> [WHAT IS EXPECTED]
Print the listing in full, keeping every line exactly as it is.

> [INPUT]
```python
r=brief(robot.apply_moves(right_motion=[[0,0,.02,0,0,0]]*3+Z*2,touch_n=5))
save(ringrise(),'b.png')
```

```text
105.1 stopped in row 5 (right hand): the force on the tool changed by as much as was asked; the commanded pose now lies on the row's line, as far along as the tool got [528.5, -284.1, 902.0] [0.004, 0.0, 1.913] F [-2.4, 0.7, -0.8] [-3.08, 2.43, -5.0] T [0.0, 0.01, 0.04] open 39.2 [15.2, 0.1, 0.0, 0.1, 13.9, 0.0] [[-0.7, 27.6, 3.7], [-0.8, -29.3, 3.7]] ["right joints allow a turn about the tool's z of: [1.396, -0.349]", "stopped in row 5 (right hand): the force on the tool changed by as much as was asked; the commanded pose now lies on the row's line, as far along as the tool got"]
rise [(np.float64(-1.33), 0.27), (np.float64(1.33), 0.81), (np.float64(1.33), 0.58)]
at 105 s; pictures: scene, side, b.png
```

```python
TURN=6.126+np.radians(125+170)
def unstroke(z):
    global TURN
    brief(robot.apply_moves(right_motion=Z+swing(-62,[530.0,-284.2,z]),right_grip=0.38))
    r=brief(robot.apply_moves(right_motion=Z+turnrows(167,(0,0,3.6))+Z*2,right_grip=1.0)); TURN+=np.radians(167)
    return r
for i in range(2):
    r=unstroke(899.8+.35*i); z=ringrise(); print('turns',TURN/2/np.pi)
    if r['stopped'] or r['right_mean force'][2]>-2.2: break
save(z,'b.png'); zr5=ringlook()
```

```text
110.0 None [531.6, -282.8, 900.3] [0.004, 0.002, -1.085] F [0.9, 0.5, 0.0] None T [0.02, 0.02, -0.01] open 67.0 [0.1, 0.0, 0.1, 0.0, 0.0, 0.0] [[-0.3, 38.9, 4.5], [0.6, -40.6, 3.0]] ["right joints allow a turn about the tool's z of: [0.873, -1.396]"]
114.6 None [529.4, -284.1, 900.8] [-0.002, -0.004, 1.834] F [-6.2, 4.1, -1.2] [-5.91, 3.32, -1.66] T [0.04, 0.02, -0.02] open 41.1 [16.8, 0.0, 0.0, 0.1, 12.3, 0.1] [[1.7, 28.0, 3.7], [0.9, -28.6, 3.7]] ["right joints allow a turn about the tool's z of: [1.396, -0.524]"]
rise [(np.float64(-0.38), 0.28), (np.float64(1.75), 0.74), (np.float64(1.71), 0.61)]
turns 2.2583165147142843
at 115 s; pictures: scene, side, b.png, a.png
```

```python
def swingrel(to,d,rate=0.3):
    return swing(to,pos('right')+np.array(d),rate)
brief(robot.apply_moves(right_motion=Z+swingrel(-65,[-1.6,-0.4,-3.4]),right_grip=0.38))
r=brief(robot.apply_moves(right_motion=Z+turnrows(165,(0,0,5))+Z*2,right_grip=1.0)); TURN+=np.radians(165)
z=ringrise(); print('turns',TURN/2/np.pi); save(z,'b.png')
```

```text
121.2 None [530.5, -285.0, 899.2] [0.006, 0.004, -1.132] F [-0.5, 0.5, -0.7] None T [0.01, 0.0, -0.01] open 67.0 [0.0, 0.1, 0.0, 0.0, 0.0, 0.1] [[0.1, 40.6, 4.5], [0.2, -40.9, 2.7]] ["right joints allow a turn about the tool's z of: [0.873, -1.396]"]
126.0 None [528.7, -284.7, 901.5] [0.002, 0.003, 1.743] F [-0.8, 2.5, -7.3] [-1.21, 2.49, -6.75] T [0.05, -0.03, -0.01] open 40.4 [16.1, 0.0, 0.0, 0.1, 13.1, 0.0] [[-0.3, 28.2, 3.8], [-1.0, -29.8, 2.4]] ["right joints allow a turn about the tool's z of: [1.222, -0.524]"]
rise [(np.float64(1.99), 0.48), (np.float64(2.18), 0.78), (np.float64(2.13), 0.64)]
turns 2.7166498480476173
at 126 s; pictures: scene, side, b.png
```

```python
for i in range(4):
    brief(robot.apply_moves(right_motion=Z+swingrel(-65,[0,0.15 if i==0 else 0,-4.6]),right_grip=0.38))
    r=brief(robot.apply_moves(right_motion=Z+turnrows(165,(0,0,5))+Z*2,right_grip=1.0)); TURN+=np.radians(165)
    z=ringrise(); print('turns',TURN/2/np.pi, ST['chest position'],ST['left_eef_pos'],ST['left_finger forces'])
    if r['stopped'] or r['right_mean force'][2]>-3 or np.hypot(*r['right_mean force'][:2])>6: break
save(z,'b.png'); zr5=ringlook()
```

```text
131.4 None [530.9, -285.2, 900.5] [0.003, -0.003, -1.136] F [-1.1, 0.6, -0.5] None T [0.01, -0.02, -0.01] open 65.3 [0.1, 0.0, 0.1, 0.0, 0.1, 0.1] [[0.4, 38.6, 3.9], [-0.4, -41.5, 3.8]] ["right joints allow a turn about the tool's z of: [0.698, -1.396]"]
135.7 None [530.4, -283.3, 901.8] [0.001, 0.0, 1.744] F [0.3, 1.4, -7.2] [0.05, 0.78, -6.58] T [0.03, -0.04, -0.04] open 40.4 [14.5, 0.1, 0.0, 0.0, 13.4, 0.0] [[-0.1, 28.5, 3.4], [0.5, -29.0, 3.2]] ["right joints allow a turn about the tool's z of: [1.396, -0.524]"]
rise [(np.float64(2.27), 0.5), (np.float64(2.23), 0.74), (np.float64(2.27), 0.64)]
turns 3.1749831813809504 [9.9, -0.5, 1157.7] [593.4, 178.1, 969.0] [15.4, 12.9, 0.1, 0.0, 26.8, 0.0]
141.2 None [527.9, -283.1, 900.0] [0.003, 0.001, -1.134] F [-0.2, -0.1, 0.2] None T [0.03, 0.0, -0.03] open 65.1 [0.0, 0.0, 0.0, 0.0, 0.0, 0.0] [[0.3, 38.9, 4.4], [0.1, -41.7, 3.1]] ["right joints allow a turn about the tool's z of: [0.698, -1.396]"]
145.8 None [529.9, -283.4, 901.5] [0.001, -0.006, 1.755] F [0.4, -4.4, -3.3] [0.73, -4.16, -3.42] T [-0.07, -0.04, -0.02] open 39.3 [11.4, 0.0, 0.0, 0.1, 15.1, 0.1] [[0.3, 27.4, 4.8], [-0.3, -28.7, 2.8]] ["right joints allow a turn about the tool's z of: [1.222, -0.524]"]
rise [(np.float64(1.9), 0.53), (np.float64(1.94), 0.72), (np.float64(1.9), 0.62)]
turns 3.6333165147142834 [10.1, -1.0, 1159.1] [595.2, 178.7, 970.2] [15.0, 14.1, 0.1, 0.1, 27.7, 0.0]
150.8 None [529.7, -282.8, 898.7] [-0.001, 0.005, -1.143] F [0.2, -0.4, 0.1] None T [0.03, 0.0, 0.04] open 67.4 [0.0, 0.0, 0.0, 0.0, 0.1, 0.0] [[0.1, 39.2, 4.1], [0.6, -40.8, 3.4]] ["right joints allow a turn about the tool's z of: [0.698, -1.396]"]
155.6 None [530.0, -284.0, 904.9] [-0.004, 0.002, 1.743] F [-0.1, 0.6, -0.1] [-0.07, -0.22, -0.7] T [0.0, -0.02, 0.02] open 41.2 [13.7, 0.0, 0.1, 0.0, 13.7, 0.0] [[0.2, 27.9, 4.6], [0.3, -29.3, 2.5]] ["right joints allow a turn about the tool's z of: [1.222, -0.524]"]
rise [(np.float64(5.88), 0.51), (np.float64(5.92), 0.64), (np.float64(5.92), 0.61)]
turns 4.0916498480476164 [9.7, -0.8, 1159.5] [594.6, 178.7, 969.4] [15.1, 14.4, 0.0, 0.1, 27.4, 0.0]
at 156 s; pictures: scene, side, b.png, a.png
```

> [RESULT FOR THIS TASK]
```python
r=brief(robot.apply_moves(right_motion=[[0,0,.02,0,0,0]]*3+Z*2,touch_n=5))
save(ringrise(),'b.png')
```

```text
105.1 stopped in row 5 (right hand): the force on the tool changed by as much as was asked; the commanded pose now lies on the row's line, as far along as the tool got [528.5, -284.1, 902.0] [0.004, 0.0, 1.913] F [-2.4, 0.7, -0.8] [-3.08, 2.43, -5.0] T [0.0, 0.01, 0.04] open 39.2 [15.2, 0.1, 0.0, 0.1, 13.9, 0.0] [[-0.7, 27.6, 3.7], [-0.8, -29.3, 3.7]] ["right joints allow a turn about the tool's z of: [1.396, -0.349]", "stopped in row 5 (right hand): the force on the tool changed by as much as was asked; the commanded pose now lies on the row's line, as far along as the tool got"]
rise [(np.float64(-1.33), 0.27), (np.float64(1.33), 0.81), (np.float64(1.33), 0.58)]
at 105 s; pictures: scene, side, b.png
```

```python
TURN=6.126+np.radians(125+170)
def unstroke(z):
    global TURN
    brief(robot.apply_moves(right_motion=Z+swing(-62,[530.0,-284.2,z]),right_grip=0.38))
    r=brief(robot.apply_moves(right_motion=Z+turnrows(167,(0,0,3.6))+Z*2,right_grip=1.0)); TURN+=np.radians(167)
    return r
for i in range(2):
    r=unstroke(899.8+.35*i); z=ringrise(); print('turns',TURN/2/np.pi)
    if r['stopped'] or r['right_mean force'][2]>-2.2: break
save(z,'b.png'); zr5=ringlook()
```

```text
110.0 None [531.6, -282.8, 900.3] [0.004, 0.002, -1.085] F [0.9, 0.5, 0.0] None T [0.02, 0.02, -0.01] open 67.0 [0.1, 0.0, 0.1, 0.0, 0.0, 0.0] [[-0.3, 38.9, 4.5], [0.6, -40.6, 3.0]] ["right joints allow a turn about the tool's z of: [0.873, -1.396]"]
114.6 None [529.4, -284.1, 900.8] [-0.002, -0.004, 1.834] F [-6.2, 4.1, -1.2] [-5.91, 3.32, -1.66] T [0.04, 0.02, -0.02] open 41.1 [16.8, 0.0, 0.0, 0.1, 12.3, 0.1] [[1.7, 28.0, 3.7], [0.9, -28.6, 3.7]] ["right joints allow a turn about the tool's z of: [1.396, -0.524]"]
rise [(np.float64(-0.38), 0.28), (np.float64(1.75), 0.74), (np.float64(1.71), 0.61)]
turns 2.2583165147142843
at 115 s; pictures: scene, side, b.png, a.png
```

```python
def swingrel(to,d,rate=0.3):
    return swing(to,pos('right')+np.array(d),rate)
brief(robot.apply_moves(right_motion=Z+swingrel(-65,[-1.6,-0.4,-3.4]),right_grip=0.38))
r=brief(robot.apply_moves(right_motion=Z+turnrows(165,(0,0,5))+Z*2,right_grip=1.0)); TURN+=np.radians(165)
z=ringrise(); print('turns',TURN/2/np.pi); save(z,'b.png')
```

```text
121.2 None [530.5, -285.0, 899.2] [0.006, 0.004, -1.132] F [-0.5, 0.5, -0.7] None T [0.01, 0.0, -0.01] open 67.0 [0.0, 0.1, 0.0, 0.0, 0.0, 0.1] [[0.1, 40.6, 4.5], [0.2, -40.9, 2.7]] ["right joints allow a turn about the tool's z of: [0.873, -1.396]"]
126.0 None [528.7, -284.7, 901.5] [0.002, 0.003, 1.743] F [-0.8, 2.5, -7.3] [-1.21, 2.49, -6.75] T [0.05, -0.03, -0.01] open 40.4 [16.1, 0.0, 0.0, 0.1, 13.1, 0.0] [[-0.3, 28.2, 3.8], [-1.0, -29.8, 2.4]] ["right joints allow a turn about the tool's z of: [1.222, -0.524]"]
rise [(np.float64(1.99), 0.48), (np.float64(2.18), 0.78), (np.float64(2.13), 0.64)]
turns 2.7166498480476173
at 126 s; pictures: scene, side, b.png
```

```python
for i in range(4):
    brief(robot.apply_moves(right_motion=Z+swingrel(-65,[0,0.15 if i==0 else 0,-4.6]),right_grip=0.38))
    r=brief(robot.apply_moves(right_motion=Z+turnrows(165,(0,0,5))+Z*2,right_grip=1.0)); TURN+=np.radians(165)
    z=ringrise(); print('turns',TURN/2/np.pi, ST['chest position'],ST['left_eef_pos'],ST['left_finger forces'])
    if r['stopped'] or r['right_mean force'][2]>-3 or np.hypot(*r['right_mean force'][:2])>6: break
save(z,'b.png'); zr5=ringlook()
```

```text
131.4 None [530.9, -285.2, 900.5] [0.003, -0.003, -1.136] F [-1.1, 0.6, -0.5] None T [0.01, -0.02, -0.01] open 65.3 [0.1, 0.0, 0.1, 0.0, 0.1, 0.1] [[0.4, 38.6, 3.9], [-0.4, -41.5, 3.8]] ["right joints allow a turn about the tool's z of: [0.698, -1.396]"]
135.7 None [530.4, -283.3, 901.8] [0.001, 0.0, 1.744] F [0.3, 1.4, -7.2] [0.05, 0.78, -6.58] T [0.03, -0.04, -0.04] open 40.4 [14.5, 0.1, 0.0, 0.0, 13.4, 0.0] [[-0.1, 28.5, 3.4], [0.5, -29.0, 3.2]] ["right joints allow a turn about the tool's z of: [1.396, -0.524]"]
rise [(np.float64(2.27), 0.5), (np.float64(2.23), 0.74), (np.float64(2.27), 0.64)]
turns 3.1749831813809504 [9.9, -0.5, 1157.7] [593.4, 178.1, 969.0] [15.4, 12.9, 0.1, 0.0, 26.8, 0.0]
141.2 None [527.9, -283.1, 900.0] [0.003, 0.001, -1.134] F [-0.2, -0.1, 0.2] None T [0.03, 0.0, -0.03] open 65.1 [0.0, 0.0, 0.0, 0.0, 0.0, 0.0] [[0.3, 38.9, 4.4], [0.1, -41.7, 3.1]] ["right joints allow a turn about the tool's z of: [0.698, -1.396]"]
145.8 None [529.9, -283.4, 901.5] [0.001, -0.006, 1.755] F [0.4, -4.4, -3.3] [0.73, -4.16, -3.42] T [-0.07, -0.04, -0.02] open 39.3 [11.4, 0.0, 0.0, 0.1, 15.1, 0.1] [[0.3, 27.4, 4.8], [-0.3, -28.7, 2.8]] ["right joints allow a turn about the tool's z of: [1.222, -0.524]"]
rise [(np.float64(1.9), 0.53), (np.float64(1.94), 0.72), (np.float64(1.9), 0.62)]
turns 3.6333165147142834 [10.1, -1.0, 1159.1] [595.2, 178.7, 970.2] [15.0, 14.1, 0.1, 0.1, 27.7, 0.0]
150.8 None [529.7, -282.8, 898.7] [-0.001, 0.005, -1.143] F [0.2, -0.4, 0.1] None T [0.03, 0.0, 0.04] open 67.4 [0.0, 0.0, 0.0, 0.0, 0.1, 0.0] [[0.1, 39.2, 4.1], [0.6, -40.8, 3.4]] ["right joints allow a turn about the tool's z of: [0.698, -1.396]"]
155.6 None [530.0, -284.0, 904.9] [-0.004, 0.002, 1.743] F [-0.1, 0.6, -0.1] [-0.07, -0.22, -0.7] T [0.0, -0.02, 0.02] open 41.2 [13.7, 0.0, 0.1, 0.0, 13.7, 0.0] [[0.2, 27.9, 4.6], [0.3, -29.3, 2.5]] ["right joints allow a turn about the tool's z of: [1.222, -0.524]"]
rise [(np.float64(5.88), 0.51), (np.float64(5.92), 0.64), (np.float64(5.92), 0.61)]
turns 4.0916498480476164 [9.7, -0.8, 1159.5] [594.6, 178.7, 969.4] [15.1, 14.4, 0.0, 0.1, 27.4, 0.0]
at 156 s; pictures: scene, side, b.png, a.png
```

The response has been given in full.